Entendemos perfeitamente – crossovers, SUVs e picapes vendem, e sedãs, hatchbacks e peruas não são mais tão lucrativos. A Ford levou isso a sério em 2018, ao anunciar que eliminaria seus veículos de menor altura que não fossem da linha Mustang. Só podemos imaginar a comoção se a Ford sequer insinuasse acabar com a linha Mustang, um verdadeiro ícone da indústria automotiva americana. A decisão da Ford, embora drástica para muitos puristas e fãs de sedãs, foi um reflexo direto das mudanças sísmicas nas preferências dos consumidores, especialmente na América do Norte.
O mercado ditou uma clara preferência por veículos mais altos, com maior capacidade de carga e uma percepção de segurança e versatilidade superior. Modelos como o Focus, Fiesta, Fusion e Taurus, que um dia foram pilares da oferta da Ford nos EUA, viram suas vendas despencar, tornando-os financeiramente insustentáveis. A lógica era simples: por que alocar recursos em segmentos de baixo lucro quando o dinheiro estava sendo feito em outro lugar? Essa guinada estratégica permitiu à Ford focar seus investimentos em produtos que realmente vendem: a robusta série F de picapes, que continua a ser um best-seller imbatível; a vasta gama de SUVs, desde o compacto EcoSport até o familiar Explorer e o gigantesco Expedition; e, claro, a expansão de sua linha de veículos comerciais e elétricos. Essa aposta se mostrou acertada, impulsionando a lucratividade da empresa e permitindo-lhe competir de forma mais agressiva em segmentos de alto volume e margem. O Mustang permaneceu como a única exceção, uma joia da coroa que transcende a lógica puramente econômica devido ao seu status lendário e apelo global.
No entanto, para o observador mais atento, a Ford não abandonou completamente os sedãs. Longe disso. Em mercados como a China, o maior mercado automotivo do mundo, e em certas regiões da Europa e América do Sul, os sedãs ainda possuem um apelo considerável e representam uma fatia importante das vendas. Lá, modelos como o Ford Mondeo (equivalente ao Fusion, mas com design e tecnologias adaptadas para o mercado local), o Ford Escort (um sedã compacto popular na China) e o Ford Fiesta Sedan continuam a ser produzidos e comercializados com sucesso. Esses veículos são projetados especificamente para atender às necessidades, gostos e regulamentações desses mercados, que diferem significativamente dos EUA.
A questão, então, não é se a Ford *pode* fazer um sedã competitivo, mas se *faria sentido* trazê-lo para o mercado americano.
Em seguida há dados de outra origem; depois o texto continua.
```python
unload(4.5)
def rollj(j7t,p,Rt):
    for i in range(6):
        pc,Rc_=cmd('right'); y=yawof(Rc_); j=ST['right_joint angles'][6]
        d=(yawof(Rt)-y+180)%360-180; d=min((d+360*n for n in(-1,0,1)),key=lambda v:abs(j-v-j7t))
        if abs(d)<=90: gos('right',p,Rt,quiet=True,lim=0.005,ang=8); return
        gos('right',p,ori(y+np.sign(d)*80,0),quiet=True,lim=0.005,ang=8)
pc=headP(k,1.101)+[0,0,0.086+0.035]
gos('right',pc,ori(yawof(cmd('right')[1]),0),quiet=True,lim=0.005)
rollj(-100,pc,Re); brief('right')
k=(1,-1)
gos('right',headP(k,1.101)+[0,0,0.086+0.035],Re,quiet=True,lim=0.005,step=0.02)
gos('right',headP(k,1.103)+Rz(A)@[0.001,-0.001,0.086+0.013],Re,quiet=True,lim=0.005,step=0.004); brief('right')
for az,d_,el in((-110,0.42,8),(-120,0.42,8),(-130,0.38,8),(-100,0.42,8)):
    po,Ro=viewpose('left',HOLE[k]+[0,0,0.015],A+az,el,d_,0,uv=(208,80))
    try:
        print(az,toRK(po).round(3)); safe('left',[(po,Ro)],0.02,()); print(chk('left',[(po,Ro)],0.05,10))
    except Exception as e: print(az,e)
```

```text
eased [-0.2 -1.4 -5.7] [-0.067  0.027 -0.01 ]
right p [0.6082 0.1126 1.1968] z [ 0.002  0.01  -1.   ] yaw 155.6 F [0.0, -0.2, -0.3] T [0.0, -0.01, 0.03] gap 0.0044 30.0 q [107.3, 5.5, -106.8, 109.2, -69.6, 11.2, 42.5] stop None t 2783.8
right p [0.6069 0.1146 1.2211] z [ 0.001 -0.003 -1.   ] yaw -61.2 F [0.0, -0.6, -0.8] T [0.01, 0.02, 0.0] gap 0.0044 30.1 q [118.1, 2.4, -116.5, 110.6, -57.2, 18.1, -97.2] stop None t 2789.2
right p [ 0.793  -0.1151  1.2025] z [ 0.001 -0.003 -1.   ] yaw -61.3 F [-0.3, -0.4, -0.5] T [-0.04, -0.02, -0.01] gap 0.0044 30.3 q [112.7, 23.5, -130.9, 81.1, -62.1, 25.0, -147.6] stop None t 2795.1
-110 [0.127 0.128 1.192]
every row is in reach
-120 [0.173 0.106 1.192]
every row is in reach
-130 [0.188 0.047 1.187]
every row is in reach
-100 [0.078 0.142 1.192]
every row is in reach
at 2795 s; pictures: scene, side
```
A resposta é um retumbante “não” por diversas razões. Primeiramente, a demanda. Os consumidores americanos já votaram com suas carteiras, e a tendência de abandono dos sedãs é inequívoca. Lançar um novo sedã em um mercado em retração, dominado por concorrentes bem estabelecidos como Toyota Camry e Honda Civic, seria uma batalha custosa e, provavelmente, infrutífera. Os custos de desenvolvimento, homologação para as rigorosas normas de segurança e emissões dos EUA, e adaptação da linha de produção para um volume de vendas potencialmente baixo simplesmente não se justificariam. Além disso, a estratégia de marca da Ford nos EUA está firmemente ancorada em picapes, SUVs e veículos de performance. Introduzir um sedã de baixo custo ou margem diluiria essa imagem e desviaria recursos de áreas mais lucrativas. A logística de importação ou produção local, com volumes incertos, adicionaria outra camada de complexidade e risco financeiro. Portanto, enquanto a Ford continua a ser uma montadora global com uma oferta diversificada de veículos para atender a diferentes culturas e economias, a chance de um de seus sedãs globais fazer um retorno triunfal às concessionárias americanas é praticamente nula. A empresa se move para o futuro focando em onde o dinheiro realmente está: em utilitários e veículos elétricos. É uma estratégia comercial fria e calculista, mas que reflete a dura realidade do mercado automotivo moderno.